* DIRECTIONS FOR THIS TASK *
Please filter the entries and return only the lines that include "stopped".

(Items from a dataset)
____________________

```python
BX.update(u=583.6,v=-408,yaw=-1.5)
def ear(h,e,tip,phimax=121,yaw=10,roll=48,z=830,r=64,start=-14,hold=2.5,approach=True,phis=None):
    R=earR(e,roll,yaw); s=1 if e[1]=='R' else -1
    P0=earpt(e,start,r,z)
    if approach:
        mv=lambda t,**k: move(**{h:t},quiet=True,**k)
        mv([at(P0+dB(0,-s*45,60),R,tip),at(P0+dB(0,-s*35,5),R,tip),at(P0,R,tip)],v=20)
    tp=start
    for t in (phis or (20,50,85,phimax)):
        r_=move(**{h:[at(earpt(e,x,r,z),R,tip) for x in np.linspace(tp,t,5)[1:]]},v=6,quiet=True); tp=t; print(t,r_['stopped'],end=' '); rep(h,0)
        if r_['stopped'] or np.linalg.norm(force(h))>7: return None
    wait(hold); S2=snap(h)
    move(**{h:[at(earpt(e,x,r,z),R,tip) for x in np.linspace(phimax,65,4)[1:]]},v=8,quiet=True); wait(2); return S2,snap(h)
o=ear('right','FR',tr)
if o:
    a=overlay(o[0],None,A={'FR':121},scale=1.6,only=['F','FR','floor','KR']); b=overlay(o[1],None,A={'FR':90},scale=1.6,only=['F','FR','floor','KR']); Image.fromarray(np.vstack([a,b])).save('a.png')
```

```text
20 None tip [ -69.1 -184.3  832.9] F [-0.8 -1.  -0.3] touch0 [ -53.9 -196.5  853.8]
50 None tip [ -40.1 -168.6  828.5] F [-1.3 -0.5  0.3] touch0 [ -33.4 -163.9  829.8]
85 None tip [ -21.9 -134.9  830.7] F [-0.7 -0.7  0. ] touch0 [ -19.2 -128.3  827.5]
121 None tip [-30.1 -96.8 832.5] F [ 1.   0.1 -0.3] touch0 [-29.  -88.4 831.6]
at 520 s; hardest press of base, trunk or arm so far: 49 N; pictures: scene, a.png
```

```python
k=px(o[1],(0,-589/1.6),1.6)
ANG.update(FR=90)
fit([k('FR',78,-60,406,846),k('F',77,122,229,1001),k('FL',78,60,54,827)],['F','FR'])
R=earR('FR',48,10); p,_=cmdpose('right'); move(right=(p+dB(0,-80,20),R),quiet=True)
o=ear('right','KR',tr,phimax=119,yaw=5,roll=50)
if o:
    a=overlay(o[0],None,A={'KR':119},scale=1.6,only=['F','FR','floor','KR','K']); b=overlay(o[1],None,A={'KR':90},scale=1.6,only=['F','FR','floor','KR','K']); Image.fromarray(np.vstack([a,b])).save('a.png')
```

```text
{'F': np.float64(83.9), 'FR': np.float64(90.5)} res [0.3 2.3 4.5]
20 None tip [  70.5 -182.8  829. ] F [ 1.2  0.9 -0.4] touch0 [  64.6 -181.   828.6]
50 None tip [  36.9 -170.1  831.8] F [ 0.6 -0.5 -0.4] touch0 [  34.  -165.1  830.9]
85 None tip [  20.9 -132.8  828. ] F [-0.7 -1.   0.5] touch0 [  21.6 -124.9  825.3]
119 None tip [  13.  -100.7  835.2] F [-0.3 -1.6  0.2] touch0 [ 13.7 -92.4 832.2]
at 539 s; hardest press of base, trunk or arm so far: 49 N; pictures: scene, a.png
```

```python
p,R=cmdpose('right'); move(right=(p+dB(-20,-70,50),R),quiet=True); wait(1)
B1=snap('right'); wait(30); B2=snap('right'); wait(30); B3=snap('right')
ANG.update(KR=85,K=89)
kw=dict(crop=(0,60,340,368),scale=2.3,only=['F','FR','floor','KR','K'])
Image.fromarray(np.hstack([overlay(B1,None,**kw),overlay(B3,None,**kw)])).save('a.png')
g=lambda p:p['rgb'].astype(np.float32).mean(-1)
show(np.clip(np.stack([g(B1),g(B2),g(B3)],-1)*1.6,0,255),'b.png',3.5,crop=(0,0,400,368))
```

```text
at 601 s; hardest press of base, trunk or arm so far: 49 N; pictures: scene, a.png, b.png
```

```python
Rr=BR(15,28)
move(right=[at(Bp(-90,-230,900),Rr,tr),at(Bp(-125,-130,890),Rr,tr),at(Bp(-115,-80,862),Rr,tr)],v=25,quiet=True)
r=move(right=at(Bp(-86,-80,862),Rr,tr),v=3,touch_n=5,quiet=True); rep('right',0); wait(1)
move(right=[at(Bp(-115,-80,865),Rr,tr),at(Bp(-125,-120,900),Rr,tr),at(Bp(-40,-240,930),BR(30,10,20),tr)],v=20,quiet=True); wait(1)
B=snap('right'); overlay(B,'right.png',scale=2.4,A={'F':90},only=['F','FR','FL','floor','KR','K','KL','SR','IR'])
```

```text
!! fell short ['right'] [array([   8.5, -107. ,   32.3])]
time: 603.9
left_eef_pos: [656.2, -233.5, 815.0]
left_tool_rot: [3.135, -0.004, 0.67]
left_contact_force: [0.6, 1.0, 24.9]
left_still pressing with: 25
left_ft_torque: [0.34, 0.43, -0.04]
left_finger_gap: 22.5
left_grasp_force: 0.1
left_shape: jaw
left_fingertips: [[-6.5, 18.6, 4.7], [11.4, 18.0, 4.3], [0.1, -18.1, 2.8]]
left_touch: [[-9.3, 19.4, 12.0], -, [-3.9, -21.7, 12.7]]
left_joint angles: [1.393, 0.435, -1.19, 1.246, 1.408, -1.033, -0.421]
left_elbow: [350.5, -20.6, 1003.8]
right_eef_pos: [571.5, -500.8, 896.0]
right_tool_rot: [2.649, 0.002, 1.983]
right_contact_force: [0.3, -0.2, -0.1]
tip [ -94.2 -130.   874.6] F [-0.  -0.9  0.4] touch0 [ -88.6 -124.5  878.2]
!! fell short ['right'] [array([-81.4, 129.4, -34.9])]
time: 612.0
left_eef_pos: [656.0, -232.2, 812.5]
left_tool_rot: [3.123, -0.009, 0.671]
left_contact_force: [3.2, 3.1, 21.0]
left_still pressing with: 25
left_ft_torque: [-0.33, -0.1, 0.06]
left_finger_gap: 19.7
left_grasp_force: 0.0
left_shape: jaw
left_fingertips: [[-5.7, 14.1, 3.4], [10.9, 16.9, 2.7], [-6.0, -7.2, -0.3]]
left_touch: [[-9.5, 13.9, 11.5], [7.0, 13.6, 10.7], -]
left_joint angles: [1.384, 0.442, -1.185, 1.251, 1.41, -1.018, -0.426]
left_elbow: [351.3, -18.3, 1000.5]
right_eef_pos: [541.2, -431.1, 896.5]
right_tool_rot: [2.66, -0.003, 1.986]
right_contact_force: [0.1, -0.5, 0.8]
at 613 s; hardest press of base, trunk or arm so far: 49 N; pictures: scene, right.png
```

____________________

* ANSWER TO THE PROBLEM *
        r_=move(**{h:[at(earpt(e,x,r,z),R,tip) for x in np.linspace(tp,t,5)[1:]]},v=6,quiet=True); tp=t; print(t,r_['stopped'],end=' '); rep(h,0)
        if r_['stopped'] or np.linalg.norm(force(h))>7: return None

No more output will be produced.